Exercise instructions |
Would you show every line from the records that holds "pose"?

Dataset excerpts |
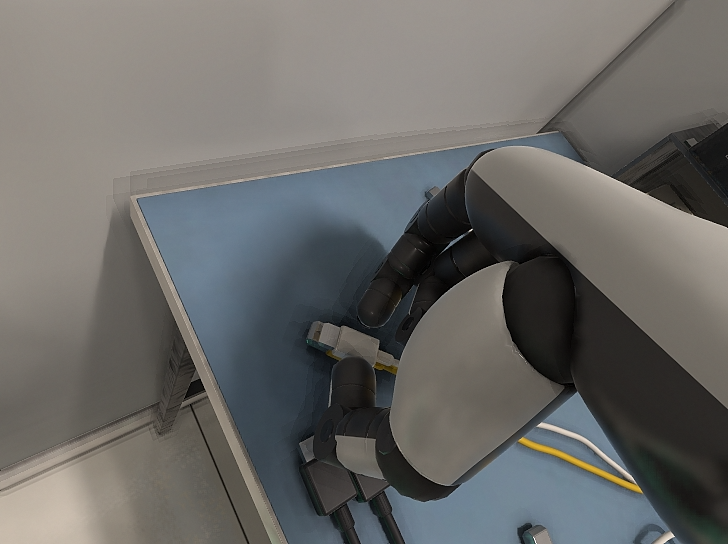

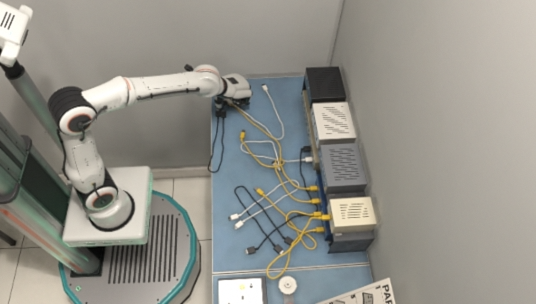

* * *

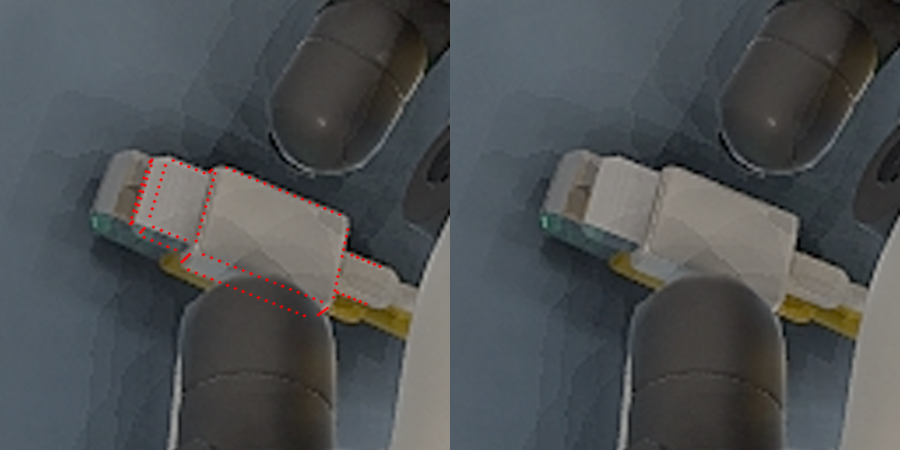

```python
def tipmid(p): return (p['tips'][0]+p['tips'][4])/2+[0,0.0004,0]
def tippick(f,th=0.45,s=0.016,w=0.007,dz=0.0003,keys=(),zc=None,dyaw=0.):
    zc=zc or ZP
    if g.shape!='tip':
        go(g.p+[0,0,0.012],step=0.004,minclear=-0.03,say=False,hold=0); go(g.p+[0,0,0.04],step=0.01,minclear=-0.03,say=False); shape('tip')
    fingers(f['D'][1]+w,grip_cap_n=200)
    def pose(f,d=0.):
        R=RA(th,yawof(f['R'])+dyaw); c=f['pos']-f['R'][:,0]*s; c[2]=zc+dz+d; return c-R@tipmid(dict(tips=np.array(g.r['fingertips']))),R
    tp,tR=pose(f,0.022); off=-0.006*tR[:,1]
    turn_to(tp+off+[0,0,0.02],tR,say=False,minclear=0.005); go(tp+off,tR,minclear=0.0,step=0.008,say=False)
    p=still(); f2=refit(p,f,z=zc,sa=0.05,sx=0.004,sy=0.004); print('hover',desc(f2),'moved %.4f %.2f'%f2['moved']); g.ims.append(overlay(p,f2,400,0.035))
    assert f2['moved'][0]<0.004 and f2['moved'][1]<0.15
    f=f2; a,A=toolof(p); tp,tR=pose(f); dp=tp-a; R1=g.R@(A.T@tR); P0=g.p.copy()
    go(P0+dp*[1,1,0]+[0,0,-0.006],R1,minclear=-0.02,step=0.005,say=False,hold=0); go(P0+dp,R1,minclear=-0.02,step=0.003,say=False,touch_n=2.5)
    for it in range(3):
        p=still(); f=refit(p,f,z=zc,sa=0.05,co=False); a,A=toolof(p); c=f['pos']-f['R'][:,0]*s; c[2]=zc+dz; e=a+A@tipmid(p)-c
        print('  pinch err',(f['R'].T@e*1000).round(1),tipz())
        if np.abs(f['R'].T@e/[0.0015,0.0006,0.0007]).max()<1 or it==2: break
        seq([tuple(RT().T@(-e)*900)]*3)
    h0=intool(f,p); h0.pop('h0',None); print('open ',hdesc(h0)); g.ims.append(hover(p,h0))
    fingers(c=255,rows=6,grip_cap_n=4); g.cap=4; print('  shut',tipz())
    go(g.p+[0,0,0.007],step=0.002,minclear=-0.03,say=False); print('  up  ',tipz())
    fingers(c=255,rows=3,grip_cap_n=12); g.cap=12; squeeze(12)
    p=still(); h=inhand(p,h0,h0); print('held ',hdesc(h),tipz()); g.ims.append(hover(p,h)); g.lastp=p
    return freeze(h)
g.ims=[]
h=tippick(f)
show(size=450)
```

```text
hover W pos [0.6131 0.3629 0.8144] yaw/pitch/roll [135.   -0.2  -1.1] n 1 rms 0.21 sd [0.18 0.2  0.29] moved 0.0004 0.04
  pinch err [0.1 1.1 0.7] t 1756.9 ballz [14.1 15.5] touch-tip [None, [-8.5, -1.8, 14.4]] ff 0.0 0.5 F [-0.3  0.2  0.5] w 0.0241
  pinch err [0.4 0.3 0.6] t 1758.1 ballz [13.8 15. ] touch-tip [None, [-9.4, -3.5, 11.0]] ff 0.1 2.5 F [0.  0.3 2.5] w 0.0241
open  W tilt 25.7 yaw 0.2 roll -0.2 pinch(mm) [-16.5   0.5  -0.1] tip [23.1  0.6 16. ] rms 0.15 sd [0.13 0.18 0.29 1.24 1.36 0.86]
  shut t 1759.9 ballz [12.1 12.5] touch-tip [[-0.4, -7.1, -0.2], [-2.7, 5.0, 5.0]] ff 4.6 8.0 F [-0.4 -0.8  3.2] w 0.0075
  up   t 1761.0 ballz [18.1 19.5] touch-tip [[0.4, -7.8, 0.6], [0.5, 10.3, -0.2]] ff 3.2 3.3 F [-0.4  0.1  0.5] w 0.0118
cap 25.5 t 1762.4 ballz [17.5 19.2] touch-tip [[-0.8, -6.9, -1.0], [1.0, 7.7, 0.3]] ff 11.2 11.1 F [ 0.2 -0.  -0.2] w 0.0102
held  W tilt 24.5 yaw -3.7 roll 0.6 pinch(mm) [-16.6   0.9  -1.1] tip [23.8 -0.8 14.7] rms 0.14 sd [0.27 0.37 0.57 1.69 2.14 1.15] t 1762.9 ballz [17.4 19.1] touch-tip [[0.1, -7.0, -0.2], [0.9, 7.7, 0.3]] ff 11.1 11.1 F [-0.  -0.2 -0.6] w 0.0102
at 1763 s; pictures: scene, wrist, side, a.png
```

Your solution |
    def pose(f,d=0.):
    tp,tR=pose(f,0.022); off=-0.006*tR[:,1]
    f=f2; a,A=toolof(p); tp,tR=pose(f); dp=tp-a; R1=g.R@(A.T@tR); P0=g.p.copy()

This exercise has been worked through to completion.